Product Value Proposition Is About Helping Someone Recognize Pain
I’ve been thinking a lot about Product Value Proposition these days and it dawned on me that it is more about helping someone recognize value in a product by recognizing their own pain that they’ve been ignoring.
Let me explain with this running shoe analogy.
Most people wear running shoes that fit fine, but not well. I am certainly one of them. In fact, most runners run in shoes that fit fine, but not well, and most runners deal with a certain amount of discomfort at a certain level of effort. This has been going on for ages, because the pain is like a stress headache. You don’t notice it until it’s gone.
Creating a new product in a competitive space is exactly like that. It’s the daunting proposition of removing pain that everyone has but no one realizes they have it.
Sometimes it is hard to even acknowledge the existence of pain — it is so embedded in our (organizational) psyche that it’s considered normal. In fact, this lack of acknowledgement is exactly why new products face adoption challenges.

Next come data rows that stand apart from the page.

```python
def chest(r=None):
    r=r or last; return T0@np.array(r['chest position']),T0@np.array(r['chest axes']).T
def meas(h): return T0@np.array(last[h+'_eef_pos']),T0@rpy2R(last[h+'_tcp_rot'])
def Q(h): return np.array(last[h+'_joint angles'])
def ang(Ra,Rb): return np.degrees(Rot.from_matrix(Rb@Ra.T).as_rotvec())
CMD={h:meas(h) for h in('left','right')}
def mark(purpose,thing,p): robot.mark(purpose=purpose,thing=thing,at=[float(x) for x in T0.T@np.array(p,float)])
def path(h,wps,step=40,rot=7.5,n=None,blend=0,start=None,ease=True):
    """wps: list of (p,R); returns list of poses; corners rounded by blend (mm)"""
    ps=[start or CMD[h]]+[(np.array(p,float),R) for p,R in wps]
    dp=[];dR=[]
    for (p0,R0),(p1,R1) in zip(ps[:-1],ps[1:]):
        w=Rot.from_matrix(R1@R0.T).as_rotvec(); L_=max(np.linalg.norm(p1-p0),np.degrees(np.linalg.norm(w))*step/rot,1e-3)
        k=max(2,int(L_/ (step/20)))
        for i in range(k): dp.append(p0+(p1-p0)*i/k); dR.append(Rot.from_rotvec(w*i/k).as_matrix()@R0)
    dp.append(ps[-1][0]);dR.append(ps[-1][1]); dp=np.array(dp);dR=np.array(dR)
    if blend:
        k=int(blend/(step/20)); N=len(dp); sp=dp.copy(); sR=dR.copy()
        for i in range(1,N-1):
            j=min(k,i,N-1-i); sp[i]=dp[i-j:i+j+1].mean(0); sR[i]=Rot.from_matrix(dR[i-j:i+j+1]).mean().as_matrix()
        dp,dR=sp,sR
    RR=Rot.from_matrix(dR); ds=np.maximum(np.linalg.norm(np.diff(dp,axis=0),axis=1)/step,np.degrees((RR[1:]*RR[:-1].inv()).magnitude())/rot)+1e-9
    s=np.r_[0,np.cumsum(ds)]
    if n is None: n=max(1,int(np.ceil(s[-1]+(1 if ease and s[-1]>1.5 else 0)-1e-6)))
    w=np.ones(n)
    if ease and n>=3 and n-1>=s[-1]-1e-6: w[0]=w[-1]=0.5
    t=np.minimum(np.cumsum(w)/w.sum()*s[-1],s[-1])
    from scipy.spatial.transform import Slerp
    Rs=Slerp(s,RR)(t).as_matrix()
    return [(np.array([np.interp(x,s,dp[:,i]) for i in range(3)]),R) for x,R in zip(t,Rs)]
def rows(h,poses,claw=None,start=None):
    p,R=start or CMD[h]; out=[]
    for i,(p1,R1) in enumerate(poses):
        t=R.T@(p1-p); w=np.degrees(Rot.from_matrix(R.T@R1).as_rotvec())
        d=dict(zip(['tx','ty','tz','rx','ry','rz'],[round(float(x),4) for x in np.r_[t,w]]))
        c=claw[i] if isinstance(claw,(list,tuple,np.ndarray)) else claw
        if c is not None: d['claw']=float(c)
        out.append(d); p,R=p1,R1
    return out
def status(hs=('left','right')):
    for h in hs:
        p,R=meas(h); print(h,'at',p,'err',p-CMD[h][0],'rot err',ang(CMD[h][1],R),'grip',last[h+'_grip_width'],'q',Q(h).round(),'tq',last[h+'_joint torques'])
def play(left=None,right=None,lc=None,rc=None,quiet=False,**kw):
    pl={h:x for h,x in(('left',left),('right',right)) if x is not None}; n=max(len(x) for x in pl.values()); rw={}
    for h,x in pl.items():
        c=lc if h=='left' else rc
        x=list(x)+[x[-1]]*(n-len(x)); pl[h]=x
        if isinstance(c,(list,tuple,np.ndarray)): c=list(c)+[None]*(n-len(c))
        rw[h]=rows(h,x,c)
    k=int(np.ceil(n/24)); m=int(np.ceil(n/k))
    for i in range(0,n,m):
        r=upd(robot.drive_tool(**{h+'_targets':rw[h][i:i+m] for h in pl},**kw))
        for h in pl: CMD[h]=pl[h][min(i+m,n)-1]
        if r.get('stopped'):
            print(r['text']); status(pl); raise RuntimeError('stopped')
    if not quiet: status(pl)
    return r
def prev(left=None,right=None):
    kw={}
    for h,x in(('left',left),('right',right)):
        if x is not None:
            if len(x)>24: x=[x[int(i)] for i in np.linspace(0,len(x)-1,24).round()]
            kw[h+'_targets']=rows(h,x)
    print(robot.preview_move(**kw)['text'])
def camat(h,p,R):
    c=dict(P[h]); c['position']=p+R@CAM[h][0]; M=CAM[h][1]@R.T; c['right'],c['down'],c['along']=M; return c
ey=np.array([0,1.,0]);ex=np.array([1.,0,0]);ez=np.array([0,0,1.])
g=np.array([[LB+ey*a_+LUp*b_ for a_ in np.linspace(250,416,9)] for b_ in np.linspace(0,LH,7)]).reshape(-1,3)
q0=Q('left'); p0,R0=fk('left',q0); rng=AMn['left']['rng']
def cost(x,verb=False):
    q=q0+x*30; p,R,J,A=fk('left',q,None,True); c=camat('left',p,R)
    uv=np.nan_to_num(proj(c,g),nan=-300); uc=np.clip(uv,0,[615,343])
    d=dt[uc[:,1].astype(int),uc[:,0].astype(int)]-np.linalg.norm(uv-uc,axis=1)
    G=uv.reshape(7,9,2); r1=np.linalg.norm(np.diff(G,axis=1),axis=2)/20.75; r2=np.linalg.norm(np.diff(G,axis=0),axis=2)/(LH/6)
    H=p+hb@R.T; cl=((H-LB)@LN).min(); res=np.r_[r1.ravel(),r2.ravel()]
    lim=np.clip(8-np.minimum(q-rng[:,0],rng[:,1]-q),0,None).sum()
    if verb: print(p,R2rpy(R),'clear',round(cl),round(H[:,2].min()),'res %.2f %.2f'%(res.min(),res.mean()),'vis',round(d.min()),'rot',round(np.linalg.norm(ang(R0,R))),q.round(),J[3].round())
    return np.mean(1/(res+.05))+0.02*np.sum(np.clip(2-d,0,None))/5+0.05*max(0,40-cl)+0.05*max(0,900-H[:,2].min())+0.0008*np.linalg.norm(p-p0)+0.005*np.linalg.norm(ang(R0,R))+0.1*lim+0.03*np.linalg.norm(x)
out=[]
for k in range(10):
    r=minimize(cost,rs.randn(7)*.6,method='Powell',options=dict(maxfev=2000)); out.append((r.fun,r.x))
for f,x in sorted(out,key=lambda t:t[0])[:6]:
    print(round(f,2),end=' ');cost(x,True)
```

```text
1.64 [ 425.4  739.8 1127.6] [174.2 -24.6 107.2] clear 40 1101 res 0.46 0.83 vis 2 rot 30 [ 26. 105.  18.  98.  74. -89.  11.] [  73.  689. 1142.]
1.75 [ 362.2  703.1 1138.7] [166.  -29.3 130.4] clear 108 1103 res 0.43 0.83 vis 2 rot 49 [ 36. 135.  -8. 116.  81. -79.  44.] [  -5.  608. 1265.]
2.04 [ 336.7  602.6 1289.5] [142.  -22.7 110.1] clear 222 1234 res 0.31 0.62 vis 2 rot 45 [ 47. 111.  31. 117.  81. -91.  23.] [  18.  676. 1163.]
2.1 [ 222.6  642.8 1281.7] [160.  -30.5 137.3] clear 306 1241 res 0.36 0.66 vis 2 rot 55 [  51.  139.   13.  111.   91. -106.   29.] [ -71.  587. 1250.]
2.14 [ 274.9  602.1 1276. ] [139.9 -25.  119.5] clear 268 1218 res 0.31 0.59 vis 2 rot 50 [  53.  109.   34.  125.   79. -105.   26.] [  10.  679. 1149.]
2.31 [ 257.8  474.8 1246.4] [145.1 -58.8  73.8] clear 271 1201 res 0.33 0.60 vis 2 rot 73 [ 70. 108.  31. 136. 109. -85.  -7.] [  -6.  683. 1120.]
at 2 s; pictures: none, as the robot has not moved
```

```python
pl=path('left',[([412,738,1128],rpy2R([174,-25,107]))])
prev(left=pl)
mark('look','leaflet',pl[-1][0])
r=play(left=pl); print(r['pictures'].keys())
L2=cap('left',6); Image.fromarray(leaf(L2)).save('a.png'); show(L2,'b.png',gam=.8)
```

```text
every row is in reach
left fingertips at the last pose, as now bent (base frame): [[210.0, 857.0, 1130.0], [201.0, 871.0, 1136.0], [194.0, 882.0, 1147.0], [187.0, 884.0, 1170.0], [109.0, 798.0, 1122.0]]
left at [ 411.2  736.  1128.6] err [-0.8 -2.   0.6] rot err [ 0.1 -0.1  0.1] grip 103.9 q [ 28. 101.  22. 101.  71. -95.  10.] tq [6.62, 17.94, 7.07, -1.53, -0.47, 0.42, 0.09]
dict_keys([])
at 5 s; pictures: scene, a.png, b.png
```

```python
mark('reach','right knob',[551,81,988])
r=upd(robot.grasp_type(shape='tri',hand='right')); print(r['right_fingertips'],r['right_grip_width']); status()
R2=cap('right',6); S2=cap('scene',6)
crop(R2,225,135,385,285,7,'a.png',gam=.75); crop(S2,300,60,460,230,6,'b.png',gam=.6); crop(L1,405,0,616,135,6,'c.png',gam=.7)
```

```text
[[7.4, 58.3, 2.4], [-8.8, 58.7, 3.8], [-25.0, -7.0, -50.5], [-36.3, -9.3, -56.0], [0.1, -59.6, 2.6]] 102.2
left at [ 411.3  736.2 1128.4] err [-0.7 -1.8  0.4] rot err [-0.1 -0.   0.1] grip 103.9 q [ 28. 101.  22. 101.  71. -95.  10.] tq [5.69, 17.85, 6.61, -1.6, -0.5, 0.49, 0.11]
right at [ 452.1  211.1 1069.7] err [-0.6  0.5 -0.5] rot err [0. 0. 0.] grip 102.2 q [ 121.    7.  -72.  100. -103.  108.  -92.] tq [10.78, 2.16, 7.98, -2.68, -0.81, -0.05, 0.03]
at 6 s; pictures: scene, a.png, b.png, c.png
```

Entrepreneurs are like skilled therapists that recognize the pain through smart inquiry, but practitioners are like the skeptical patient who thinks the person sitting across them is a hack.
But magic happens as soon as the pain is plainly seen and acknowledged. But that’s for another post.
By the way, if you happen to have found the perfect running shoe — please let me know, I am in the market for a new pair.